In quel tempo, [mentre era a mensa con i suoi discepoli,] Gesù fu profondamente turbato e dichiarò: «In verità, in verità io vi dico: uno di voi mi tradirà».
I discepoli si guardavano l’un l’altro, non sapendo bene di chi parlasse. Ora uno dei discepoli, quello che Gesù amava, si trovava a tavola al fianco di Gesù. Simon Pietro gli fece cenno di informarsi chi fosse quello di cui parlava. Ed egli, chinandosi sul petto di Gesù, gli disse: «Signore, chi è?». Rispose Gesù: «È colui per il quale intingerò il boccone e glielo darò». E, intinto il boccone, lo prese e lo diede a Giuda, figlio di Simone Iscariòta. Allora, dopo il boccone, Satana entrò in lui.
Gli disse dunque Gesù: «Quello che vuoi fare, fallo presto». Nessuno dei commensali capì perché gli avesse detto questo; alcuni infatti pensavano che, poiché Giuda teneva la cassa, Gesù gli avesse detto: «Compra quello che ci occorre per la festa», oppure che dovesse dare qualche cosa ai poveri. Egli, preso il boccone, subito uscì. Ed era notte (Gv 13, 21-30).
E’ sempre impressionante quel “Ed era notte”. Giuda piomba nella notte fitta e senza luce di allora. Nella notte non vede nessuno e non è visto da nessuno. Tutti i legami sono finiti. E’ il mondo indistinto dove tutto è cancellato.
Giuda ha lasciato alle sue spalle il mondo luminoso e caldo del cenacolo, dove Gesù lava i piedi, dove diche il pane donato da lui è il suo corpo e il vino è il suo sangue.
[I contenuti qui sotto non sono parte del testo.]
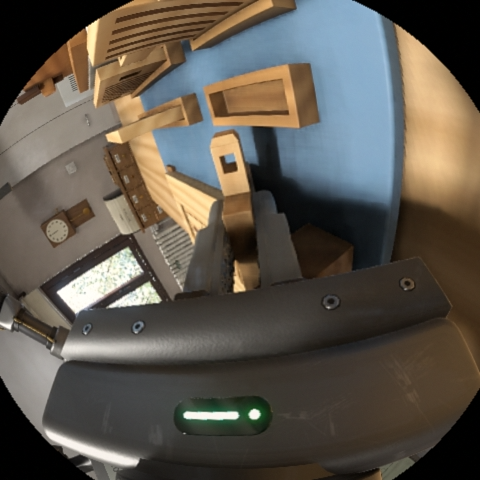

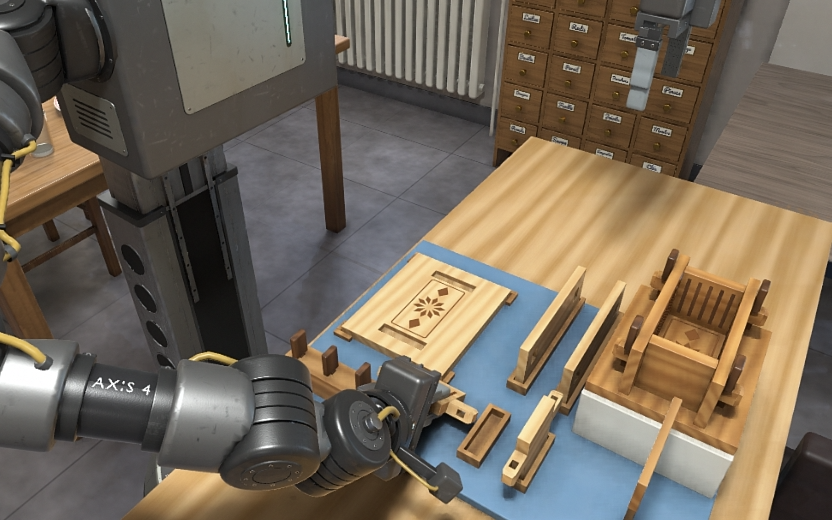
E’ un mondo dove i legami, invece, trionfano, debordano: perfino il pane diventa corpo vivo.
Mentre nel mondo di Giuda tutti i legami, anche i più forti, muoiono, nel mondo di Gesù tutti i legami, anche i più deboli e inerti, vivono.
Il contrasto tra i due mondi viene suggerito da un piccolo, significativo dettaglio. Il testo greco dice: ἦν δὲ νύξ. Il δὲ è avversativo. La traduzione clementina rende così: “Era autem nox”. “Ma era notte”.
Non è solo l’ora delle tenebre, ma anche il luogo delle tenebre. Giuda fa un’esperienza che è paragonabile a quella del figliol prodigo. Questi finisce in un “paese lontano” (Lc 15, 13), nella regio dissimilitudinis, la regione della dissomiglianza, dove perde la sua identità e finisce per diventare il custode dei porci: si perde, non si ritrova più…
La notte di Giuda è molto simile al paese lontano del figliol prodigo. Non va molto lontano di fatto: si reca dai sommi sacerdoti per concludere l’affare, ma è come se emigrasse in lontananze vertiginose rispetto alla luce calda del cenacolo. Tanto grandi quelle lontananze che il ritorno, per lui, diventa impossibile.
In termini vicini a noi si dovrebbe dire che Giuda, alla fine, “deve” morire, deve fuggire via dalla vita come è fuggito via dal cenacolo, vittima di una tragica coerenza con quello che ha fatto.